Here are some hints that may help. First off, there are no obvious right answers. Accept the inevitability of at least some uncertainty in answering the question whether someone’s condition is severe enough to warrant diagnosis and possible treatment. This awareness leads to several important implications. Watchful waiting may be the best first step- -far. . .  better than jumping to a conclusion one way or the other. Tincture of time often provides a cheap, side-effect free cure, especially for milder conditions that have not lasted long and are not very impairing.

Next, this decision often requires other informants to supplement the patient’s subjective judgment. Some people are stoics and would literally have to be at death’s door before accepting that they are in trouble. At the other extreme are those who may seek a diagnosis and a treatment for what may be the expectable aches, pains, disappointments, and sufferings of everyday life.

In toss-up situations, it is useful to do a risk/benefit analysis of the pluses and minuses of making the diagnosis. The basic question boils down to “will making this diagnosis more likely help or hurt the patient?” All else being equal when the decision could go either way, it makes sense to provide a diagnosis when there is a recommended treatment proven to be safe and effective. And it make sense to avoid a questionable diagnosis if there is no proven treatment or if the available treatment has potentially dangerous side effects or complications.
 
It may be tempting to do a trial of treatment even if the presence of a diagnosis is not clear-cut.

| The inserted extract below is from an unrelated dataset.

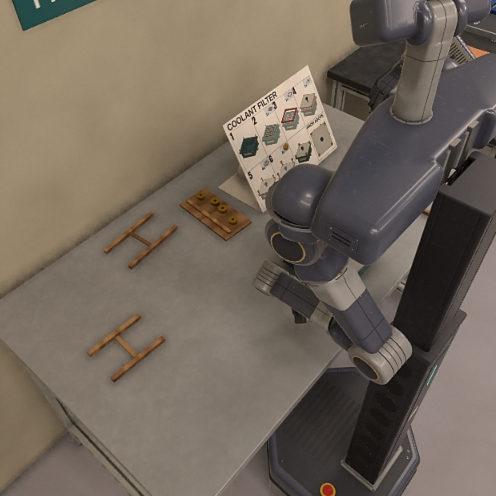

One possible rationale is that if the treatment makes the patient feel better, who cares whether the diagnostic criteria were fully met? Another rationale is that a positive response proves that the diagnosis was accurate and that the treatment was needed.

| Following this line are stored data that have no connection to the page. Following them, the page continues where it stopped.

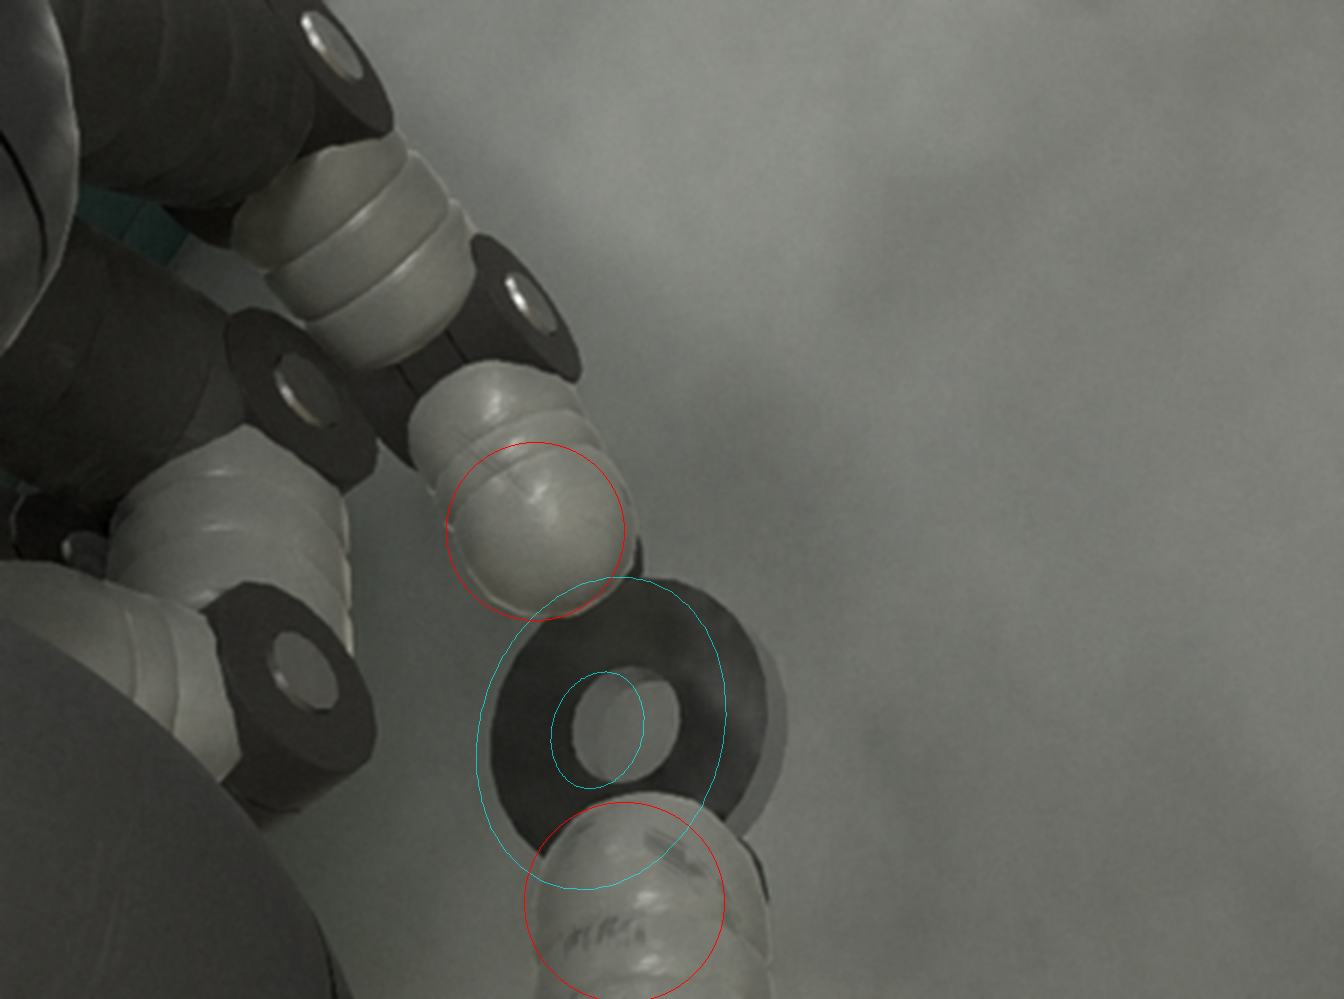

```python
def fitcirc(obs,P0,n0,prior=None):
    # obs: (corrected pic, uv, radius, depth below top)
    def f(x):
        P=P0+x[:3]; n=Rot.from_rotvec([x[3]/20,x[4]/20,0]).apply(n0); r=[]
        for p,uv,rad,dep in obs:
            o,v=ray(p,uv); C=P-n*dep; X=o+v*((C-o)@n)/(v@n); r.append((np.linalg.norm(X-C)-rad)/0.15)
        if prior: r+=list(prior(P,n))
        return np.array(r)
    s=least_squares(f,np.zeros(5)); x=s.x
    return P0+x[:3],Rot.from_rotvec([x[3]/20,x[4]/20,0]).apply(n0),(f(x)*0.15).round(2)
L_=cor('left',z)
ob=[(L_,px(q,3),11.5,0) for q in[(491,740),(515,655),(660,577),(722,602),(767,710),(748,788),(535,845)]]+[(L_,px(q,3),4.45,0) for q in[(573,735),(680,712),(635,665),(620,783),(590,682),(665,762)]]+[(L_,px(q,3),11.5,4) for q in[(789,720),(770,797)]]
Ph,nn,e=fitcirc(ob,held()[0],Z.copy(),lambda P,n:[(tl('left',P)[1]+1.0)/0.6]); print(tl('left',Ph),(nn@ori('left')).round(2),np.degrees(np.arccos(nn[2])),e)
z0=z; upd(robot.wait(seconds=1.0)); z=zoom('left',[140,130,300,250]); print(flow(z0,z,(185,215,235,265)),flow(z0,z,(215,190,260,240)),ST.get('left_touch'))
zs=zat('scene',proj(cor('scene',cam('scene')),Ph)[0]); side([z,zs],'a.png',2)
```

These are both inaccurate and misleading arguments. Patients with milder disorders have a very high placebo response rates-often about 50%, which is very close to the response rate achieved by medication. Immediately starting medicine for someone with a mild disorder prevents ever determining what caused the subsequent improvement (time and the placebo effect or the active ingredient in the medication?). Patients routinely misattribute improvement to medication effect and continue to take pills unnecessarily and for too long-- risking side effects. So for milder conditions, the best order of approach is time and watchful waiting first (an exercise regimen is always a good part of this package); psychotherapy next; and then medication as a third and last resort.
 
The bottom line: if the patient’s psychiatric status is betwixt and between-not all well, but not clearly disordered-don't jump to make a decision regarding diagnosis and treatment. Give it some time. Things usually sort out within a month or two of watchful waiting.
 
DSM-5 is threatening to remove the clinical significance requirement from the many criteria sets where it is currently included. This is a serious mistake that will likely exacerbate diagnostic inflation and the provision of unnecessary treatment. However imperfect and unreliable, clinical significance is a necessary gatekeeper that protects against excessive and unwarranted diagnosis.